港城白天的街道在她们的身侧急速后退,高楼、隧道、天桥、广告牌,风带着城市特有的热度与尘埃扑面而来。一开始,盛江南还试图把注意力放在沿路的景象上,可很快,她就什么都看不进去了。
因为陈蘅之实在太性感了。
她骑车很熟练,每一次压弯都很利落,每一次并线都很巧妙,握着车把的手臂线条因为风而隐约露出。晨光落在她的脖颈上,将头盔下的肌肤照得很白,风吹乱了她耳侧的一点碎发,扫过盛江南的下颌。
陈蘅之冷淡、倨傲、难以接近,却偏偏在此刻,性感得过分。
盛江南不想承认,自己竟然会被她这个样子勾得心里发乱。可那一点羞耻又真实的悸动,根本骗不了人。

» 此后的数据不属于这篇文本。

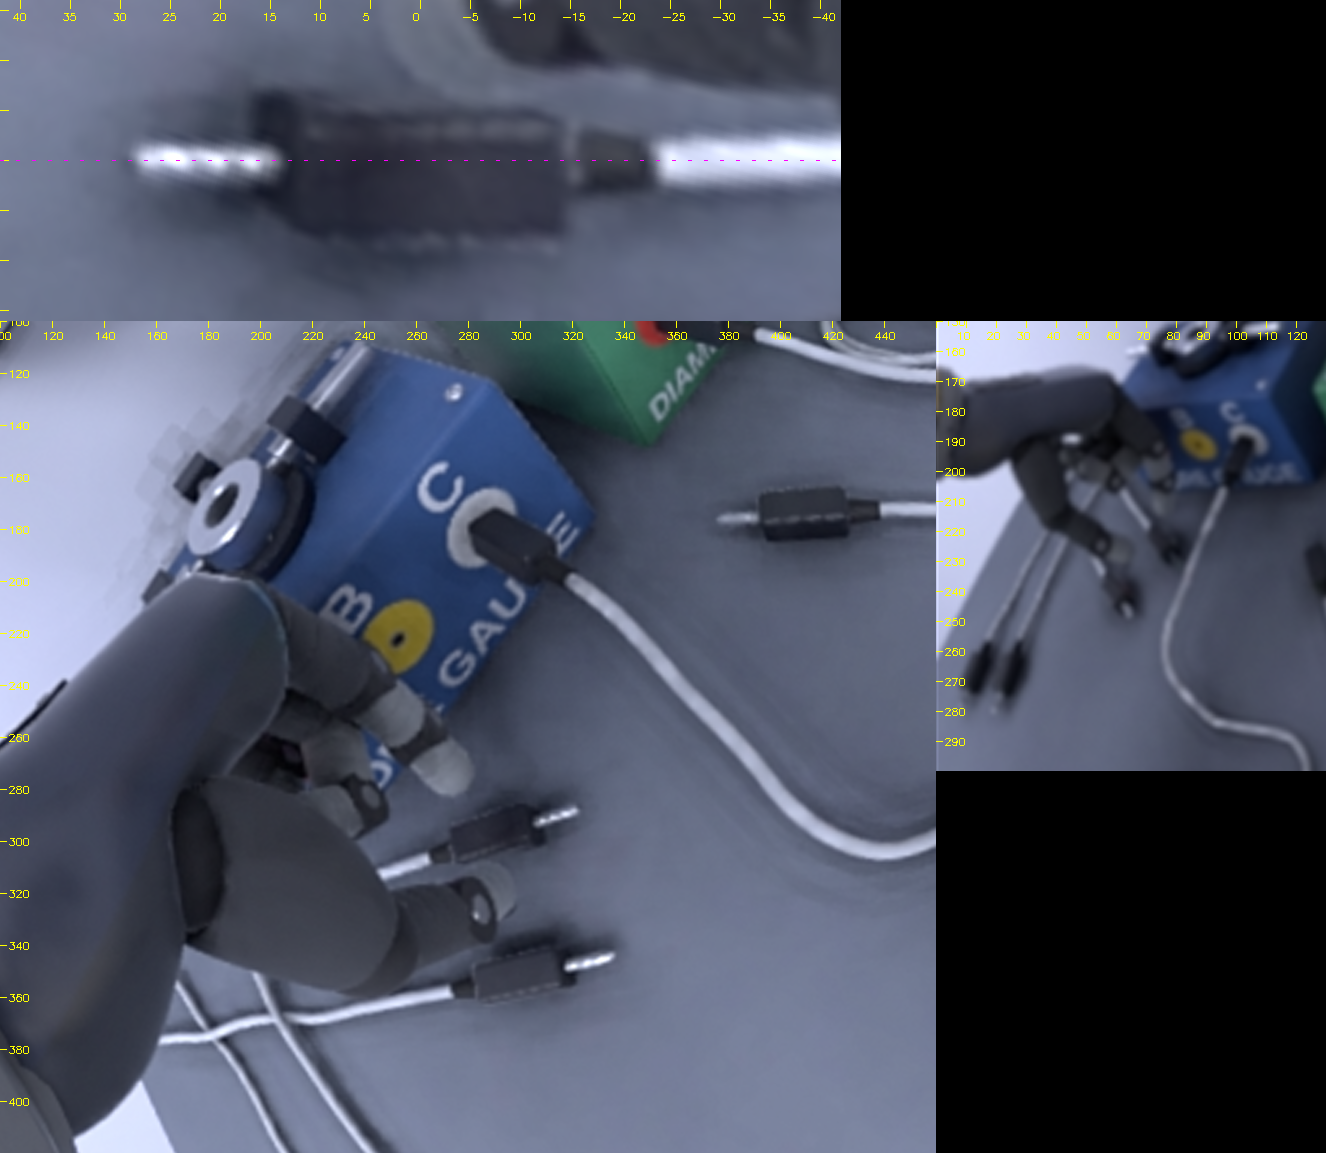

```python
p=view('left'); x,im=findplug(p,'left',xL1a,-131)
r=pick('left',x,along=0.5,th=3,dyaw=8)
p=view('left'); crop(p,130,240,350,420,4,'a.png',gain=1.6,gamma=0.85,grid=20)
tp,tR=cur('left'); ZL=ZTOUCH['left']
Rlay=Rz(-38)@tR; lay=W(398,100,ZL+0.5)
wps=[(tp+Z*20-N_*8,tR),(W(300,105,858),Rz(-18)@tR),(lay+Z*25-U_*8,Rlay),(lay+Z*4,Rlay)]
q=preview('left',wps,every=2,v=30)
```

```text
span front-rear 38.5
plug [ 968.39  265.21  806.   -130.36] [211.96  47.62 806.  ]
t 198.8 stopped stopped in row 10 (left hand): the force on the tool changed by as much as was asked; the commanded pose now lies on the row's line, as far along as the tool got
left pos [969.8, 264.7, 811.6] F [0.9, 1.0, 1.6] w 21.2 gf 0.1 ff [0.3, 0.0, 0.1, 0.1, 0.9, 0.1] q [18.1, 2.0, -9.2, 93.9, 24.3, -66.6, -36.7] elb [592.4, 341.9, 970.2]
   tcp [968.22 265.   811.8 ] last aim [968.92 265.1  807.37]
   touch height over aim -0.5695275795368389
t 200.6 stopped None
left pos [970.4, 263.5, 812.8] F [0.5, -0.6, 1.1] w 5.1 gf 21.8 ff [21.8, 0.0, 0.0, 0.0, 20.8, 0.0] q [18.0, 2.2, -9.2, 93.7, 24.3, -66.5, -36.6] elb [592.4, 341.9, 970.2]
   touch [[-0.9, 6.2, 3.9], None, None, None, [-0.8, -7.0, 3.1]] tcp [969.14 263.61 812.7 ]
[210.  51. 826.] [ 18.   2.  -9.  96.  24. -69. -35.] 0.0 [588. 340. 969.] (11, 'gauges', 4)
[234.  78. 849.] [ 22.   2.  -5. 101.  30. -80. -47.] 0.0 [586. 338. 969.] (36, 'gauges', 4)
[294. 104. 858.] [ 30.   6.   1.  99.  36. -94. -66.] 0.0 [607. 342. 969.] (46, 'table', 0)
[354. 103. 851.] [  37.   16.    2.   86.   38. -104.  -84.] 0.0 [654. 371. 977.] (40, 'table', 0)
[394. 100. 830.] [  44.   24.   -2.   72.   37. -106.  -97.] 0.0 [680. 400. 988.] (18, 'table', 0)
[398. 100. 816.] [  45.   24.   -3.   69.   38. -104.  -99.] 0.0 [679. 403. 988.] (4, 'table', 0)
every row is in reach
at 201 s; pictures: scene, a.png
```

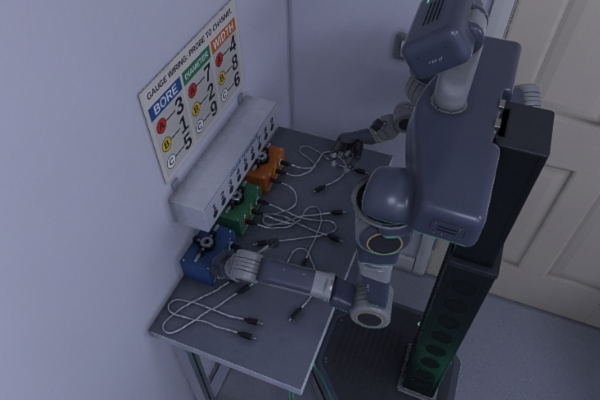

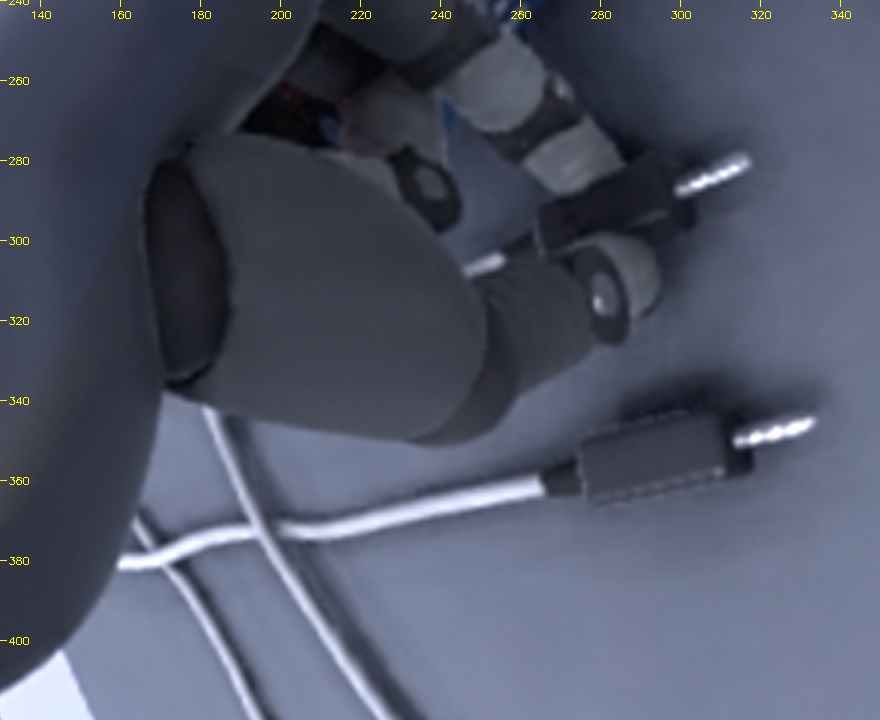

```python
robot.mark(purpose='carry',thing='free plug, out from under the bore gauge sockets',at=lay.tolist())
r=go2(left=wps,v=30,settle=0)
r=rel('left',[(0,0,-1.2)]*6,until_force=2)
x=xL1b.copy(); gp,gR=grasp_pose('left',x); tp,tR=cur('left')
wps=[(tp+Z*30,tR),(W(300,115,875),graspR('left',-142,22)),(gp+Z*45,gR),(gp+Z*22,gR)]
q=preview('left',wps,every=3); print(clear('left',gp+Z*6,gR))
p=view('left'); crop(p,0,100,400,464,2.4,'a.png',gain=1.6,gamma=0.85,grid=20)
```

她都清心寡欲四年了,怎么一碰上陈蘅之,就像突然变成了一个满脑子黄/色废料的肉食女?
她想不明白。
偏偏机车又一次加速,冲出了隧道。阳光突然大片地打了下来,车身在路面上投出一道又快又长的影子。风猛地灌进领口,盛江南被吹得闭上了眼,手臂下意识地收紧了些,整个上半身贴了上去。
前面的人明显察觉到了。
陈蘅之的肩膀轻轻地动了下,片刻后,她语气平淡地开口:“盛江南。”
“嗯?”
“你勒得我有些喘不过气。”陈蘅之说。
盛江南的耳根瞬间热了起来,几乎想要立刻松手。可她刚稍松开一点,车子就拐进了一条更急的匝道,她整个人被惯性甩得向前贴去,掌心重新压上了她的腰腹。